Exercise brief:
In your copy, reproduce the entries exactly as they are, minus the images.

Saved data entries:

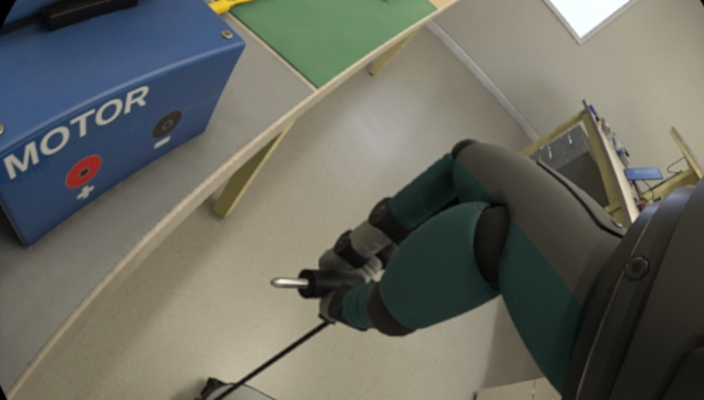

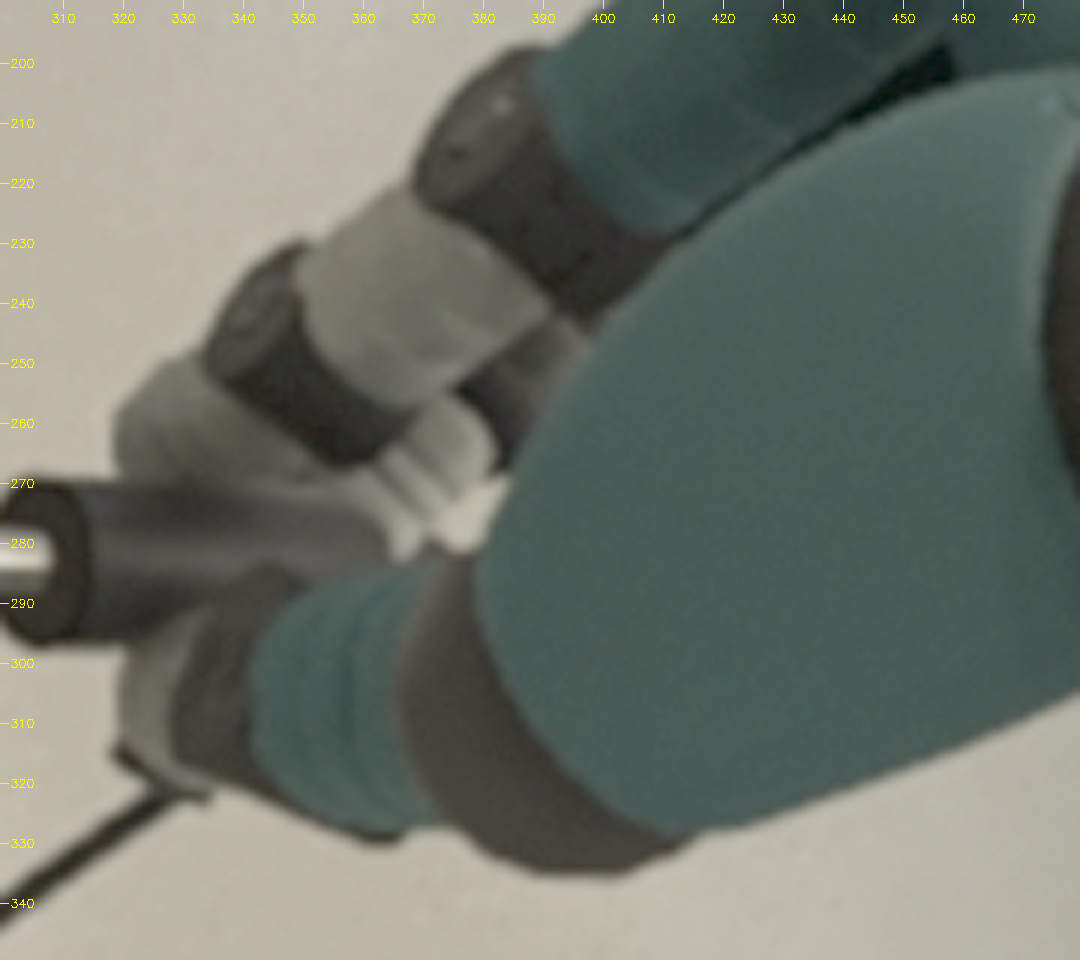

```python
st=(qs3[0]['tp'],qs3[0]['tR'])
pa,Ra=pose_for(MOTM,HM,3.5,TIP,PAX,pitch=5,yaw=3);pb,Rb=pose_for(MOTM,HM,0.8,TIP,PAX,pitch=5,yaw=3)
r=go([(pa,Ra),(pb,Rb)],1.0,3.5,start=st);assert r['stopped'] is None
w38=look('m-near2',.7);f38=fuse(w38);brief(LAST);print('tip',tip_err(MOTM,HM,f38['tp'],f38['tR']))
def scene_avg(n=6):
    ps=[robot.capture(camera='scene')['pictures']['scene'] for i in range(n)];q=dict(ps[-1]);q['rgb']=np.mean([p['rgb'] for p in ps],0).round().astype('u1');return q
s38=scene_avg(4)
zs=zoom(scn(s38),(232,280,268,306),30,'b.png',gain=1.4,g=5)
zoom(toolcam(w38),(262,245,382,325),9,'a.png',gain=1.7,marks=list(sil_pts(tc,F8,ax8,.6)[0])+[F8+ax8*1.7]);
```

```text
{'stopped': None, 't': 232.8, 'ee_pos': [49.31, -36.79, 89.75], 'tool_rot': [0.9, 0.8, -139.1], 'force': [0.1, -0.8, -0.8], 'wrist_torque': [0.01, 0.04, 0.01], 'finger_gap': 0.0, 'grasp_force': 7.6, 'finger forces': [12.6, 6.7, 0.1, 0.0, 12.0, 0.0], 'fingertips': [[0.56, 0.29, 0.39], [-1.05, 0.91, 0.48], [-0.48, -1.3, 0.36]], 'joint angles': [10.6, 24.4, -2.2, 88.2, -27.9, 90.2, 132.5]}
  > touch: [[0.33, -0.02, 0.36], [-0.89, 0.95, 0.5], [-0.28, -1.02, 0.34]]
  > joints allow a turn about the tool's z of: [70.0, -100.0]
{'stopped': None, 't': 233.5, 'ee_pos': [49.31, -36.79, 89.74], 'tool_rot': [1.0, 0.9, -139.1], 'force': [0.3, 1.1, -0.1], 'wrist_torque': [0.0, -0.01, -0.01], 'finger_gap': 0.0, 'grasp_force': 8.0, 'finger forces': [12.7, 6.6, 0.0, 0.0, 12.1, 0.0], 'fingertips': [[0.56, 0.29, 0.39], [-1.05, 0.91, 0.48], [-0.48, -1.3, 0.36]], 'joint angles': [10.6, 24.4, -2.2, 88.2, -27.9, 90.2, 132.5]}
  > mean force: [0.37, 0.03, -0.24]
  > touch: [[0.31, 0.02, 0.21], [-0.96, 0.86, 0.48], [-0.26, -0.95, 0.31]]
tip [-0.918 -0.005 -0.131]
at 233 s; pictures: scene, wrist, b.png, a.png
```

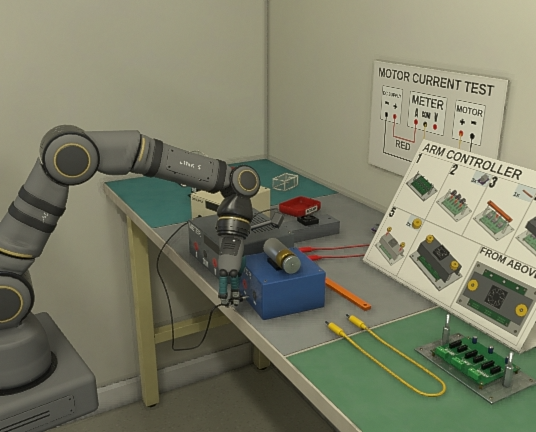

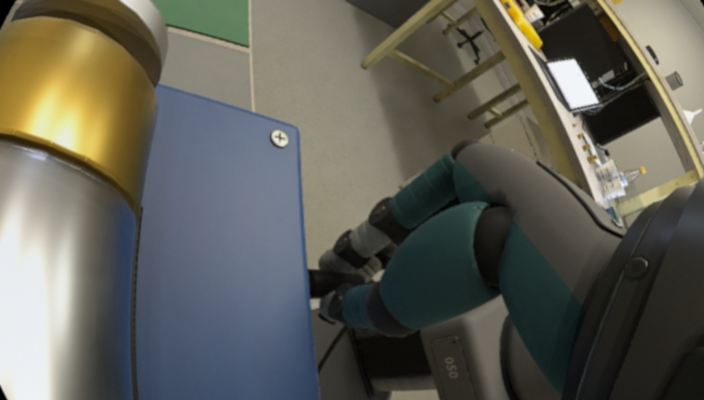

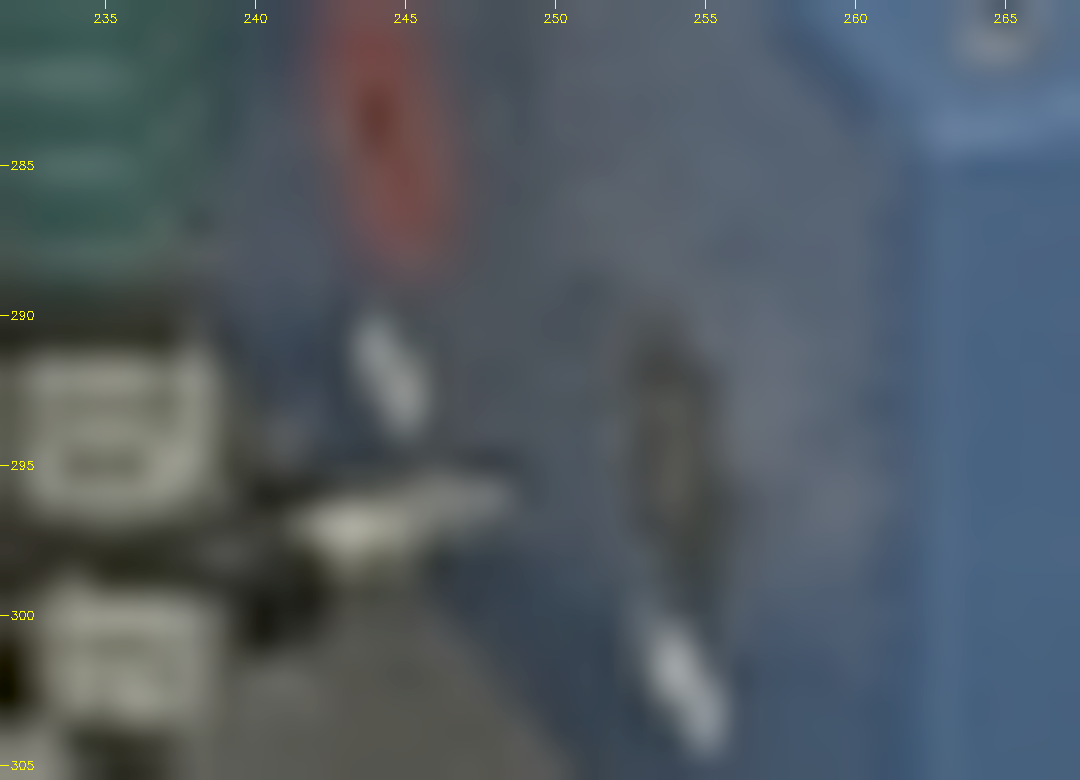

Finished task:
```python
st=(qs3[0]['tp'],qs3[0]['tR'])
pa,Ra=pose_for(MOTM,HM,3.5,TIP,PAX,pitch=5,yaw=3);pb,Rb=pose_for(MOTM,HM,0.8,TIP,PAX,pitch=5,yaw=3)
r=go([(pa,Ra),(pb,Rb)],1.0,3.5,start=st);assert r['stopped'] is None
w38=look('m-near2',.7);f38=fuse(w38);brief(LAST);print('tip',tip_err(MOTM,HM,f38['tp'],f38['tR']))
def scene_avg(n=6):
    ps=[robot.capture(camera='scene')['pictures']['scene'] for i in range(n)];q=dict(ps[-1]);q['rgb']=np.mean([p['rgb'] for p in ps],0).round().astype('u1');return q
s38=scene_avg(4)
zs=zoom(scn(s38),(232,280,268,306),30,'b.png',gain=1.4,g=5)
zoom(toolcam(w38),(262,245,382,325),9,'a.png',gain=1.7,marks=list(sil_pts(tc,F8,ax8,.6)[0])+[F8+ax8*1.7]);
```

```text
{'stopped': None, 't': 232.8, 'ee_pos': [49.31, -36.79, 89.75], 'tool_rot': [0.9, 0.8, -139.1], 'force': [0.1, -0.8, -0.8], 'wrist_torque': [0.01, 0.04, 0.01], 'finger_gap': 0.0, 'grasp_force': 7.6, 'finger forces': [12.6, 6.7, 0.1, 0.0, 12.0, 0.0], 'fingertips': [[0.56, 0.29, 0.39], [-1.05, 0.91, 0.48], [-0.48, -1.3, 0.36]], 'joint angles': [10.6, 24.4, -2.2, 88.2, -27.9, 90.2, 132.5]}
  > touch: [[0.33, -0.02, 0.36], [-0.89, 0.95, 0.5], [-0.28, -1.02, 0.34]]
  > joints allow a turn about the tool's z of: [70.0, -100.0]
{'stopped': None, 't': 233.5, 'ee_pos': [49.31, -36.79, 89.74], 'tool_rot': [1.0, 0.9, -139.1], 'force': [0.3, 1.1, -0.1], 'wrist_torque': [0.0, -0.01, -0.01], 'finger_gap': 0.0, 'grasp_force': 8.0, 'finger forces': [12.7, 6.6, 0.0, 0.0, 12.1, 0.0], 'fingertips': [[0.56, 0.29, 0.39], [-1.05, 0.91, 0.48], [-0.48, -1.3, 0.36]], 'joint angles': [10.6, 24.4, -2.2, 88.2, -27.9, 90.2, 132.5]}
  > mean force: [0.37, 0.03, -0.24]
  > touch: [[0.31, 0.02, 0.21], [-0.96, 0.86, 0.48], [-0.26, -0.95, 0.31]]
tip [-0.918 -0.005 -0.131]
at 233 s; pictures: scene, wrist, b.png, a.png
```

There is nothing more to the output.